There is an important need to address these issues in the undergraduate student’s educational experience in efforts to illustrate how interdependent today’s world systems exist in mutually caused and connected activities. Systems thinking provides an opportunity for a better understanding of what it means to be eco-literate in our vastly interconnected socio-ecological world system (Capra, 2004). Fritjof Capra (2004) in addressing the importance of cultivating Ecoliteracy aptly states that, “cooperation is actually much more important than competition” (p. 8). Capra speaks to the importance of thinking in terms of sustainability, resilience, patterns, and flow within a system. Development of an ecoliterate-based curriculum illustrates the inherent diversity of a system and the systemic ability to nurture healthier feedback loops (Capra, 2004). The feedback loops ultimately benefit everything that is living and breathing in our world.

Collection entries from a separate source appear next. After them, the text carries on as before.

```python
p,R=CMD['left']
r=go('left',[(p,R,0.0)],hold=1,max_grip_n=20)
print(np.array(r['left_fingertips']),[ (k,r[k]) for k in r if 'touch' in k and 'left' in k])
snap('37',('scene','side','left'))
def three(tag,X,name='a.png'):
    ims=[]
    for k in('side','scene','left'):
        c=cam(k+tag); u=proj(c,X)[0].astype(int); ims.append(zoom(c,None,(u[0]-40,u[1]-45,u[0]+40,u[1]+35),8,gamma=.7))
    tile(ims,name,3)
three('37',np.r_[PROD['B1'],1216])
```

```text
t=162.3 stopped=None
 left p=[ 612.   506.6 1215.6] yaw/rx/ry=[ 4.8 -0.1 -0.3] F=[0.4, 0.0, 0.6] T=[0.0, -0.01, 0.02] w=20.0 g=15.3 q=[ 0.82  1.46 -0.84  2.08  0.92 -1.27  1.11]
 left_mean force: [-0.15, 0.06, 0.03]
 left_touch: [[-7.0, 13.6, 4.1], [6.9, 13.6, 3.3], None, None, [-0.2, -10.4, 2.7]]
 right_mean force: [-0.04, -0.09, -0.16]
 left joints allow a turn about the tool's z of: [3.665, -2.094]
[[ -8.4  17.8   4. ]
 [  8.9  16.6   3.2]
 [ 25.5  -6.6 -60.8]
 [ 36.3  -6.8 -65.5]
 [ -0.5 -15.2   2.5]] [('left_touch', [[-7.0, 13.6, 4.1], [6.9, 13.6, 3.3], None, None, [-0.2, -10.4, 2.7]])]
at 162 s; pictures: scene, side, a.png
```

An example of ecoliterate activity might include looking at a student who is an economics major. A healthy curriculum could show this student that one business-based decision in this part of the world has the ability to either bolster or destroy, a small village or the rain forest in another part of the world. This can be done by actually having someone from the sociology or environmental studies programs visit the classroom and serve as the instructor for the day. A visiting instructor participates in a shared instructional curriculum that at once begins to break down university specialization and segregation. The shared teaching curriculum provides a transdisciplinary communication between the students and educators, the particular topic, and the inherent interdependent connections between subjects as they exist inside and outside the classroom. There is a lack of sensitivity in the American education system that does not address effects and connectivity. Through the disconnected curriculum that is currently steering the educational system, the results of neglected awareness for effects and connectivity are showing not only in every ones’ home, neighborhood, town, city, state and country, but in the rest of the world as well.